There are several, more durable solutions. First, Congress could include the Rohrabacher-Farr amendment (or more likely its Senate counterpart, the Leahy Amendment, or perhaps the more expansive Paul Ryan Marijuana Amendments) in whatever budget measure is ultimately agreed upon. If Congress wanted to extend this protection to all cannabis businesses as opposed to only medical cannabis businesses, it could simply remove the word “medical” from previous versions when reauthorizing. Congress could also pass a separate measure to legalize cannabis, or to respect states’ rights in the area of marijuana policies. There are a number of cannabis-related bills in Congress right now that could achieve this, including the “Restraining Excessive Federal Enforcement & Regulations of Cannabis Act of 2018” and the “Respect State Marijuana Laws Act of 2017.”

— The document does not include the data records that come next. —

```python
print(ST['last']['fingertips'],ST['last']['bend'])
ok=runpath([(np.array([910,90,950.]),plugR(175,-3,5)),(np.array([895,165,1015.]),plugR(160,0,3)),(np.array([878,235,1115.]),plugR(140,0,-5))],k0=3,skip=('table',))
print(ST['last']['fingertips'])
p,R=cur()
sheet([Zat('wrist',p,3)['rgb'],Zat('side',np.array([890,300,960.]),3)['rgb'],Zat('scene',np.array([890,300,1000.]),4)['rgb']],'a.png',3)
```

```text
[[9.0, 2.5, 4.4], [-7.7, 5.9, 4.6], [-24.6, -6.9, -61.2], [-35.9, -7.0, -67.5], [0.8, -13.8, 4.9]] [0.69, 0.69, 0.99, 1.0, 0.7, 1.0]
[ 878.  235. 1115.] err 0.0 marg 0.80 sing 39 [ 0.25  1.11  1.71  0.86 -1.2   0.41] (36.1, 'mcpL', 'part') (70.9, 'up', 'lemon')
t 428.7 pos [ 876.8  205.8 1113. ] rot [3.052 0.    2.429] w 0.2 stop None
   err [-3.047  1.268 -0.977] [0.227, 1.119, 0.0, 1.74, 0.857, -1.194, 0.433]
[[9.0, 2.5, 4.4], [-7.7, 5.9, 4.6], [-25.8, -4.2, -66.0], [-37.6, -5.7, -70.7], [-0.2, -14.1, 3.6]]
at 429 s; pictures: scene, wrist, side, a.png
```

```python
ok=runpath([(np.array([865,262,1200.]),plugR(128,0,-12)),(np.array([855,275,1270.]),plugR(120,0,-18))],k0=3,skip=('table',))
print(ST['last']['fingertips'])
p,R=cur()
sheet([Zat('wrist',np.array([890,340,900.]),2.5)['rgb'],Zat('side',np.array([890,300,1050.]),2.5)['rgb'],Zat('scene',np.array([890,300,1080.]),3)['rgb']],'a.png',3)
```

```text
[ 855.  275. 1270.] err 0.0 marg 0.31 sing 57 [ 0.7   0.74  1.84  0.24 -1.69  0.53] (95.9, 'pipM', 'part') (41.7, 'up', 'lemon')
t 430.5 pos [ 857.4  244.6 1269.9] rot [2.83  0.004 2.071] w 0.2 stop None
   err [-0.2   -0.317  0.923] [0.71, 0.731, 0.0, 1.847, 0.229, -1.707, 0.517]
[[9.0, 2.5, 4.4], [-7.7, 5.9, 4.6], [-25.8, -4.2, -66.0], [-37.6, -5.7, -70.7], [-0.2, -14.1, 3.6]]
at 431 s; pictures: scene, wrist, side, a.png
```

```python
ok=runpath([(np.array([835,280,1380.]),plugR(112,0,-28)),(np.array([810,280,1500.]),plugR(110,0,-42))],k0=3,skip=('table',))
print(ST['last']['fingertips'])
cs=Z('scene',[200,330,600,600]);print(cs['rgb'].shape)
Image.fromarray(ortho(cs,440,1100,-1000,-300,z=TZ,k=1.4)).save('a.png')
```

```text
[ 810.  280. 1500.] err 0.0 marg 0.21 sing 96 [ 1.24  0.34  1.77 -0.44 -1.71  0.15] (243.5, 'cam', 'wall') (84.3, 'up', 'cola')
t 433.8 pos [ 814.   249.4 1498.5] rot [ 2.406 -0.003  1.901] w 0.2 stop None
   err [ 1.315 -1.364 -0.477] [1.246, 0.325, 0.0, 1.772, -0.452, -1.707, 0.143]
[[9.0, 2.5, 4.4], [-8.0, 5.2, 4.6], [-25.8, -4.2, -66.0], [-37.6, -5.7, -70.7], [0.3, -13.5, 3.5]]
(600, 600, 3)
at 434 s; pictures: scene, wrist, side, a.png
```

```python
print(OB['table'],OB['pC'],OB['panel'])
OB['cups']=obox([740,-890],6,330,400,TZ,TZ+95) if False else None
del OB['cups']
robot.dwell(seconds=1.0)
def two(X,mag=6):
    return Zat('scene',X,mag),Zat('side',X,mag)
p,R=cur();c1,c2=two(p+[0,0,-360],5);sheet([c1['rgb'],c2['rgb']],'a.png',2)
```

For now, the cannabis industry should watch the federal government’s developments closely. After the “Sessions Memo”, the local United States Attorney for each federal district has significantly greater discretion in deciding whether and how to prosecute marijuana-related offenses in that particular judicial district.

Within California, there are four federal judicial districts.  The United States Attorney (USA) for each of California’s judicial districts is the chief federal prosecutor, responsible for overseeing the duties of federal prosecutors, known as Assistant United States Attorneys (AUSA’s), in that United States Attorney’s Office (USAO).  



The Northern District of California, which stretches from Monterey County in the South to the state’s northern border with Oregon and west almost to Sacramento. (Acting United States Attorney Alex G. Tse was formerly the First Assistant United States Attorney in the Northern District of California, a position he held since February of 2016.  Prior to being First Assistant, Mr. Tse was the Chief of the Civil Division since late 2012.)


The Eastern District of California, which is the largest federal district in the state, encompasses most of the Central Valley, the Sacramento Valley, and the Sierra Nevada region up to the Oregon border.  It is led by United States Attorney McGregor “Greg” Scott, who has been previously criticized by California NORML for leading an aggressive crackdown on medical marijuana in the Eastern District.  Hopefully, United States Attorney Scott’s position has evolved now that medicinal and adult-use cannabis has been legalized in California.

The Central District of California encompasses the Los Angeles metropolitan area and stretches from Orange County in the south, up to San Luis Obispo County in the north, and San Bernardino County in the east.  It is led by former federal prosecutor and newly-appointed United States Attorney Nicola “Nick” Hanna.

The Southern District of California, includes San Diego and Imperial Counties, and is led by United States Attorney Adam Braverman, a former federal drug prosecutor who aggressively prosecuted members of the Sinola Cartel.  Reportedly, USA Braverman issued the following statement:

“The Department of Justice is committed to reducing violent crime and enforcing the laws as enacted by Congress. The cultivation, distribution, and possession of marijuana has long been and remains a violation of federal law. We will continue to utilize long-established prosecutorial priorities to carry out our mission to combat violent crime, disrupt and dismantle transnational criminal organizations, and stem the rising tide of the drug crisis.”

When Donald Trump ran for president, one of his campaign promises was that he would respect states’ decision to legalize cannabis. Thus, any enforcement of federal cannabis prohibition may result in backlash from both the progressive community as well as hardline Trump supporters who believe in states’ rights. A recent poll showed that 73% of voters did not want the federal government to interfere with states’ marijuana laws. 57% of California voters voted “Yes” on Proposition 64 in 2016 to legalize cannabis for adult use.

This is a developing story. Stay tuned for more updates.

This information is provided as a public service and is not intended as legal advice.